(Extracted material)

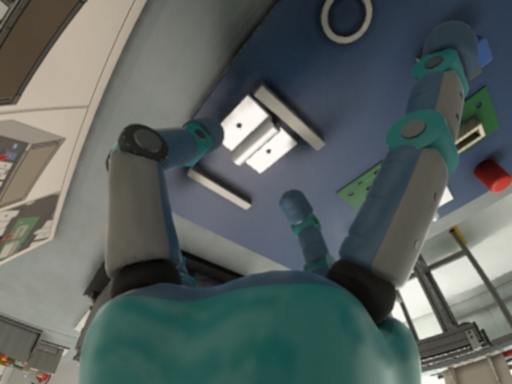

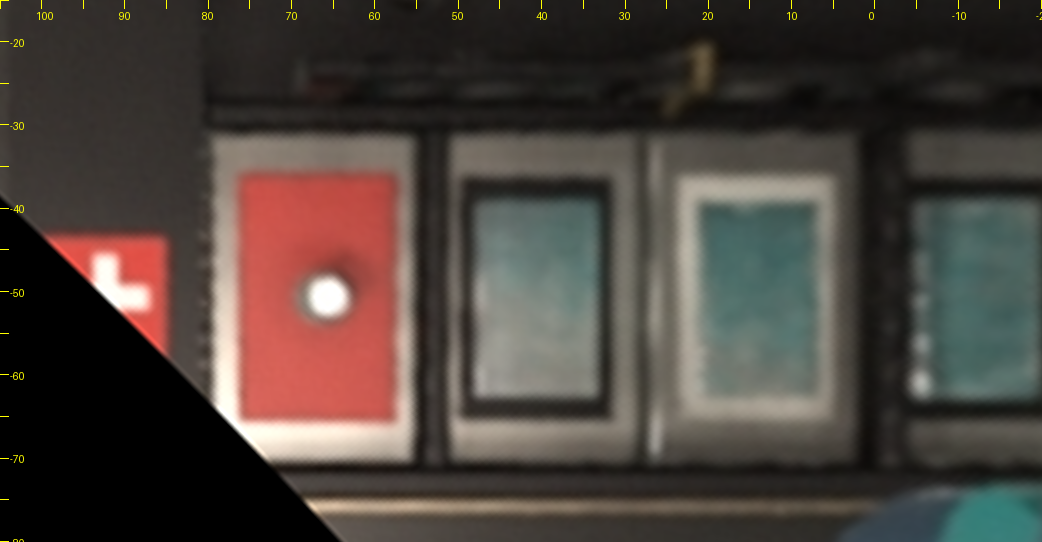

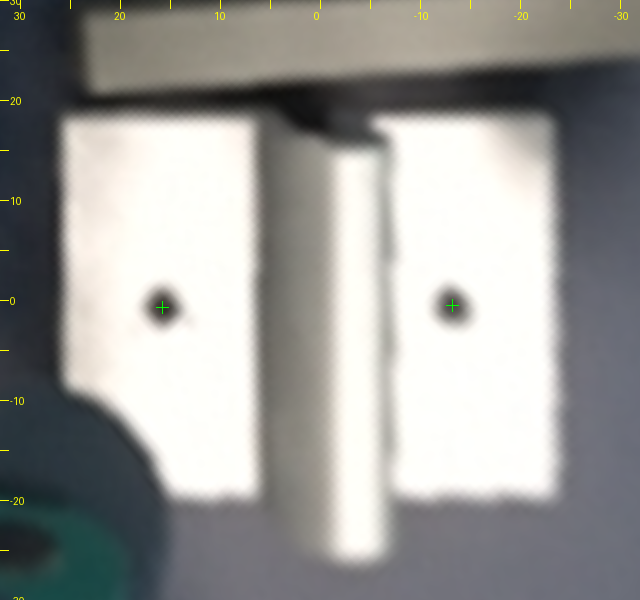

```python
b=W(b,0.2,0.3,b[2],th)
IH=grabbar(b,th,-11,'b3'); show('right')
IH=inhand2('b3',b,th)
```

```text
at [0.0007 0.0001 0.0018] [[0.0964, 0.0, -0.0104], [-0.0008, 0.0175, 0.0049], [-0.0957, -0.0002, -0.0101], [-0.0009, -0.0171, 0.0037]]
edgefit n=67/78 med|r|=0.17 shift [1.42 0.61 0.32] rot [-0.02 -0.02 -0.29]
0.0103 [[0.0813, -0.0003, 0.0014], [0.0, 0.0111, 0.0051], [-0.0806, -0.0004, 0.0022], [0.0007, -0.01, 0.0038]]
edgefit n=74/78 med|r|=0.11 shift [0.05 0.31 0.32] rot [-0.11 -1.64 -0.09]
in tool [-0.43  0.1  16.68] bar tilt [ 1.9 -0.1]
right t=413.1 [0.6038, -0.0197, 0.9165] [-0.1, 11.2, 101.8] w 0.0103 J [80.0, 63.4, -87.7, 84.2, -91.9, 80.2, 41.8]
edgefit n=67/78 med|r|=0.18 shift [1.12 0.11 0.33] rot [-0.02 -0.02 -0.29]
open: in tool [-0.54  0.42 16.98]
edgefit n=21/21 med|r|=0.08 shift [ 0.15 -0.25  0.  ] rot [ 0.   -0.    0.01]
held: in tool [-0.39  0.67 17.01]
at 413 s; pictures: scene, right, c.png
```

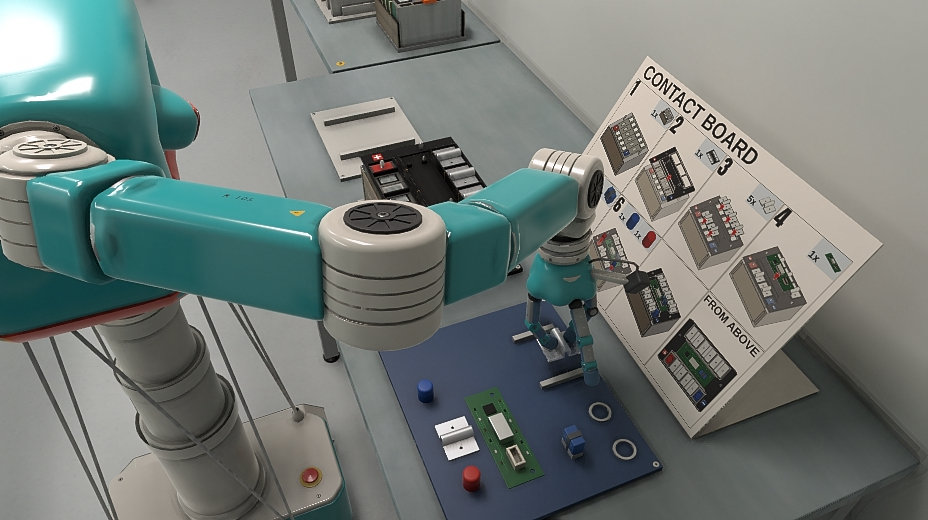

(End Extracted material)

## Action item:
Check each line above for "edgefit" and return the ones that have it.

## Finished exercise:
edgefit n=67/78 med|r|=0.17 shift [1.42 0.61 0.32] rot [-0.02 -0.02 -0.29]
edgefit n=74/78 med|r|=0.11 shift [0.05 0.31 0.32] rot [-0.11 -1.64 -0.09]
edgefit n=67/78 med|r|=0.18 shift [1.12 0.11 0.33] rot [-0.02 -0.02 -0.29]
edgefit n=21/21 med|r|=0.08 shift [ 0.15 -0.25  0.  ] rot [ 0.   -0.    0.01]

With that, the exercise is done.